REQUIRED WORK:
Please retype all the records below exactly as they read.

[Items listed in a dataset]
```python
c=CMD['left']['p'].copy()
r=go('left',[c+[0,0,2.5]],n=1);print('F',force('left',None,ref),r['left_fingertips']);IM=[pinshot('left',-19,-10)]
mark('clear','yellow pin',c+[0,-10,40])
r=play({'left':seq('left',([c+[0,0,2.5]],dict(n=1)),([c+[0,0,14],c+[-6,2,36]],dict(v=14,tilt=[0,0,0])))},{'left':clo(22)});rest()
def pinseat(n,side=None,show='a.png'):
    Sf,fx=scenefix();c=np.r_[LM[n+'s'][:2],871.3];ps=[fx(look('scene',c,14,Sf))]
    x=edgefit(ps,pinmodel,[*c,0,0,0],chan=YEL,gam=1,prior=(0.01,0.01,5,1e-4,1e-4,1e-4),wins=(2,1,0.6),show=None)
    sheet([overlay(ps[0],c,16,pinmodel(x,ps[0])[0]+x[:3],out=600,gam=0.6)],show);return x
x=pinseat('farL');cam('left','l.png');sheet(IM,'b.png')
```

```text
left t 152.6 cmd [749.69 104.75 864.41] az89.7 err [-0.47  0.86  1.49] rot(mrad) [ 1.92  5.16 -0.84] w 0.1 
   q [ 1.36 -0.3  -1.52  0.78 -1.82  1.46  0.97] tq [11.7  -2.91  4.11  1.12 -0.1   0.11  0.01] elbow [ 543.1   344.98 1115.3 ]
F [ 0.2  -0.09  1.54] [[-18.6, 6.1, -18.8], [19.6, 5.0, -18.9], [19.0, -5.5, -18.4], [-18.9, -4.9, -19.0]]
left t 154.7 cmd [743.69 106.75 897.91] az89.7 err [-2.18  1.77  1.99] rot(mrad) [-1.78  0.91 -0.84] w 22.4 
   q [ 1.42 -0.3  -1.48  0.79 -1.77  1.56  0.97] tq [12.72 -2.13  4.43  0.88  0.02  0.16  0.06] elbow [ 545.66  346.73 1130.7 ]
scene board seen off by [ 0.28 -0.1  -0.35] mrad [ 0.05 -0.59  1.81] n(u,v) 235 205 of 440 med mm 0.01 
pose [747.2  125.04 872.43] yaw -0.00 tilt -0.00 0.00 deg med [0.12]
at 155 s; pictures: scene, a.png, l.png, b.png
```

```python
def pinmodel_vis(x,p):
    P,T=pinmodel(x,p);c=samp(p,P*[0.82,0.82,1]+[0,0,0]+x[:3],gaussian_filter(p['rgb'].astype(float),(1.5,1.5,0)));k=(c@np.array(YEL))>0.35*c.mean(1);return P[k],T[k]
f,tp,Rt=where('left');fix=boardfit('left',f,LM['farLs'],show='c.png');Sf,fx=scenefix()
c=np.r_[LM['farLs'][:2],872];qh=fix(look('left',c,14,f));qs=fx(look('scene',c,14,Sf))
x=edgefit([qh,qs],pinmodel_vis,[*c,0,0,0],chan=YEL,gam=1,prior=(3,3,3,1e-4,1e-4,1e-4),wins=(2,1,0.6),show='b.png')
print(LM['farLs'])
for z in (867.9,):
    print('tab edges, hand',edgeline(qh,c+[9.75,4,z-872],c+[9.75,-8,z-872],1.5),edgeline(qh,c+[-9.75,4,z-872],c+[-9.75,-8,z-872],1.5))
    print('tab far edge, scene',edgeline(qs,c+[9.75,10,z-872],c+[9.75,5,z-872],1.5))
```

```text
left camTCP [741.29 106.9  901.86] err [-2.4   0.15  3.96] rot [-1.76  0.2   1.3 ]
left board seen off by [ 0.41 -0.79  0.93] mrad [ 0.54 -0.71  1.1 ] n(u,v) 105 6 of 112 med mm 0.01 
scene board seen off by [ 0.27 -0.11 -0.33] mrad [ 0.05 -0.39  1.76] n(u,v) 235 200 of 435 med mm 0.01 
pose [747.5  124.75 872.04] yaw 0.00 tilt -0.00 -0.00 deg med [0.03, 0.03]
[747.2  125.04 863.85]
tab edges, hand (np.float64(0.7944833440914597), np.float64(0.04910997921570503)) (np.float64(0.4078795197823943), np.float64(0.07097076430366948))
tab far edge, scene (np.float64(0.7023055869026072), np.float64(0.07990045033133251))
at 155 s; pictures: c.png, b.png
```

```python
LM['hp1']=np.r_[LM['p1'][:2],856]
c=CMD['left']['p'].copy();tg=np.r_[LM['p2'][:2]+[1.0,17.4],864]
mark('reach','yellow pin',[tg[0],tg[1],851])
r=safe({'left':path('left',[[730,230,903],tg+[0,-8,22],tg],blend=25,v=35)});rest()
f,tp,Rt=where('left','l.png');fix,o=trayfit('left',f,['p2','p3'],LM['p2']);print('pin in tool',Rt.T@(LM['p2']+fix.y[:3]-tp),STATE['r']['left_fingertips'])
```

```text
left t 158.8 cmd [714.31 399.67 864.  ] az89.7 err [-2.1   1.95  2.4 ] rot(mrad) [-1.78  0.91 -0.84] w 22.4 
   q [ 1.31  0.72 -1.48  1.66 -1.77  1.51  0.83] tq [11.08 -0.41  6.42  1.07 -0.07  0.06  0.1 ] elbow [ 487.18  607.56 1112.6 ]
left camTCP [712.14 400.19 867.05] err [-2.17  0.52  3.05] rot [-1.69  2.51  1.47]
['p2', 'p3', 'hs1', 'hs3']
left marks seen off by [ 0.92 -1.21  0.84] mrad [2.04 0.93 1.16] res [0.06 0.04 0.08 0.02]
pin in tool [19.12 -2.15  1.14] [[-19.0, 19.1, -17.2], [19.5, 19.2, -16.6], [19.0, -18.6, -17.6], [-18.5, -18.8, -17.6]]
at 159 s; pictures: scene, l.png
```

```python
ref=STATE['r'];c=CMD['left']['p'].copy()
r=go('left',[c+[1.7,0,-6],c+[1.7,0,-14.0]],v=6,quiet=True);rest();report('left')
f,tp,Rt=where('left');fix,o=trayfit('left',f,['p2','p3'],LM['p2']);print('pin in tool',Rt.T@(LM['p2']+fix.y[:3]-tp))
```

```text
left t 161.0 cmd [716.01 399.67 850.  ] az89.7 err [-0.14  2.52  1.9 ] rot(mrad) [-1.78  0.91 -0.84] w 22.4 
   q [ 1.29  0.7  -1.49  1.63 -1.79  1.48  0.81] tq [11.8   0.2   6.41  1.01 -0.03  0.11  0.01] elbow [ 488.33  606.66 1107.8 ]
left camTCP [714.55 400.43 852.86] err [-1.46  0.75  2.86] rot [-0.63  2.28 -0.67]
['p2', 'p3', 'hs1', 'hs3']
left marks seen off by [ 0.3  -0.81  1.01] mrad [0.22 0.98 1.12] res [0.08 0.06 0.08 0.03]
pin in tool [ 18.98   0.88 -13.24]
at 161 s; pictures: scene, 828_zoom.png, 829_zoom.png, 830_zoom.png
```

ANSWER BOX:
```python
c=CMD['left']['p'].copy()
r=go('left',[c+[0,0,2.5]],n=1);print('F',force('left',None,ref),r['left_fingertips']);IM=[pinshot('left',-19,-10)]
mark('clear','yellow pin',c+[0,-10,40])
r=play({'left':seq('left',([c+[0,0,2.5]],dict(n=1)),([c+[0,0,14],c+[-6,2,36]],dict(v=14,tilt=[0,0,0])))},{'left':clo(22)});rest()
def pinseat(n,side=None,show='a.png'):
    Sf,fx=scenefix();c=np.r_[LM[n+'s'][:2],871.3];ps=[fx(look('scene',c,14,Sf))]
    x=edgefit(ps,pinmodel,[*c,0,0,0],chan=YEL,gam=1,prior=(0.01,0.01,5,1e-4,1e-4,1e-4),wins=(2,1,0.6),show=None)
    sheet([overlay(ps[0],c,16,pinmodel(x,ps[0])[0]+x[:3],out=600,gam=0.6)],show);return x
x=pinseat('farL');cam('left','l.png');sheet(IM,'b.png')
```

```text
left t 152.6 cmd [749.69 104.75 864.41] az89.7 err [-0.47  0.86  1.49] rot(mrad) [ 1.92  5.16 -0.84] w 0.1 
   q [ 1.36 -0.3  -1.52  0.78 -1.82  1.46  0.97] tq [11.7  -2.91  4.11  1.12 -0.1   0.11  0.01] elbow [ 543.1   344.98 1115.3 ]
F [ 0.2  -0.09  1.54] [[-18.6, 6.1, -18.8], [19.6, 5.0, -18.9], [19.0, -5.5, -18.4], [-18.9, -4.9, -19.0]]
left t 154.7 cmd [743.69 106.75 897.91] az89.7 err [-2.18  1.77  1.99] rot(mrad) [-1.78  0.91 -0.84] w 22.4 
   q [ 1.42 -0.3  -1.48  0.79 -1.77  1.56  0.97] tq [12.72 -2.13  4.43  0.88  0.02  0.16  0.06] elbow [ 545.66  346.73 1130.7 ]
scene board seen off by [ 0.28 -0.1  -0.35] mrad [ 0.05 -0.59  1.81] n(u,v) 235 205 of 440 med mm 0.01 
pose [747.2  125.04 872.43] yaw -0.00 tilt -0.00 0.00 deg med [0.12]
at 155 s; pictures: scene, a.png, l.png, b.png
```

```python
def pinmodel_vis(x,p):
    P,T=pinmodel(x,p);c=samp(p,P*[0.82,0.82,1]+[0,0,0]+x[:3],gaussian_filter(p['rgb'].astype(float),(1.5,1.5,0)));k=(c@np.array(YEL))>0.35*c.mean(1);return P[k],T[k]
f,tp,Rt=where('left');fix=boardfit('left',f,LM['farLs'],show='c.png');Sf,fx=scenefix()
c=np.r_[LM['farLs'][:2],872];qh=fix(look('left',c,14,f));qs=fx(look('scene',c,14,Sf))
x=edgefit([qh,qs],pinmodel_vis,[*c,0,0,0],chan=YEL,gam=1,prior=(3,3,3,1e-4,1e-4,1e-4),wins=(2,1,0.6),show='b.png')
print(LM['farLs'])
for z in (867.9,):
    print('tab edges, hand',edgeline(qh,c+[9.75,4,z-872],c+[9.75,-8,z-872],1.5),edgeline(qh,c+[-9.75,4,z-872],c+[-9.75,-8,z-872],1.5))
    print('tab far edge, scene',edgeline(qs,c+[9.75,10,z-872],c+[9.75,5,z-872],1.5))
```

```text
left camTCP [741.29 106.9  901.86] err [-2.4   0.15  3.96] rot [-1.76  0.2   1.3 ]
left board seen off by [ 0.41 -0.79  0.93] mrad [ 0.54 -0.71  1.1 ] n(u,v) 105 6 of 112 med mm 0.01 
scene board seen off by [ 0.27 -0.11 -0.33] mrad [ 0.05 -0.39  1.76] n(u,v) 235 200 of 435 med mm 0.01 
pose [747.5  124.75 872.04] yaw 0.00 tilt -0.00 -0.00 deg med [0.03, 0.03]
[747.2  125.04 863.85]
tab edges, hand (np.float64(0.7944833440914597), np.float64(0.04910997921570503)) (np.float64(0.4078795197823943), np.float64(0.07097076430366948))
tab far edge, scene (np.float64(0.7023055869026072), np.float64(0.07990045033133251))
at 155 s; pictures: c.png, b.png
```

```python
LM['hp1']=np.r_[LM['p1'][:2],856]
c=CMD['left']['p'].copy();tg=np.r_[LM['p2'][:2]+[1.0,17.4],864]
mark('reach','yellow pin',[tg[0],tg[1],851])
r=safe({'left':path('left',[[730,230,903],tg+[0,-8,22],tg],blend=25,v=35)});rest()
f,tp,Rt=where('left','l.png');fix,o=trayfit('left',f,['p2','p3'],LM['p2']);print('pin in tool',Rt.T@(LM['p2']+fix.y[:3]-tp),STATE['r']['left_fingertips'])
```

```text
left t 158.8 cmd [714.31 399.67 864.  ] az89.7 err [-2.1   1.95  2.4 ] rot(mrad) [-1.78  0.91 -0.84] w 22.4 
   q [ 1.31  0.72 -1.48  1.66 -1.77  1.51  0.83] tq [11.08 -0.41  6.42  1.07 -0.07  0.06  0.1 ] elbow [ 487.18  607.56 1112.6 ]
left camTCP [712.14 400.19 867.05] err [-2.17  0.52  3.05] rot [-1.69  2.51  1.47]
['p2', 'p3', 'hs1', 'hs3']
left marks seen off by [ 0.92 -1.21  0.84] mrad [2.04 0.93 1.16] res [0.06 0.04 0.08 0.02]
pin in tool [19.12 -2.15  1.14] [[-19.0, 19.1, -17.2], [19.5, 19.2, -16.6], [19.0, -18.6, -17.6], [-18.5, -18.8, -17.6]]
at 159 s; pictures: scene, l.png
```

```python
ref=STATE['r'];c=CMD['left']['p'].copy()
r=go('left',[c+[1.7,0,-6],c+[1.7,0,-14.0]],v=6,quiet=True);rest();report('left')
f,tp,Rt=where('left');fix,o=trayfit('left',f,['p2','p3'],LM['p2']);print('pin in tool',Rt.T@(LM['p2']+fix.y[:3]-tp))
```

```text
left t 161.0 cmd [716.01 399.67 850.  ] az89.7 err [-0.14  2.52  1.9 ] rot(mrad) [-1.78  0.91 -0.84] w 22.4 
   q [ 1.29  0.7  -1.49  1.63 -1.79  1.48  0.81] tq [11.8   0.2   6.41  1.01 -0.03  0.11  0.01] elbow [ 488.33  606.66 1107.8 ]
left camTCP [714.55 400.43 852.86] err [-1.46  0.75  2.86] rot [-0.63  2.28 -0.67]
['p2', 'p3', 'hs1', 'hs3']
left marks seen off by [ 0.3  -0.81  1.01] mrad [0.22 0.98 1.12] res [0.08 0.06 0.08 0.03]
pin in tool [ 18.98   0.88 -13.24]
at 161 s; pictures: scene, 828_zoom.png, 829_zoom.png, 830_zoom.png
```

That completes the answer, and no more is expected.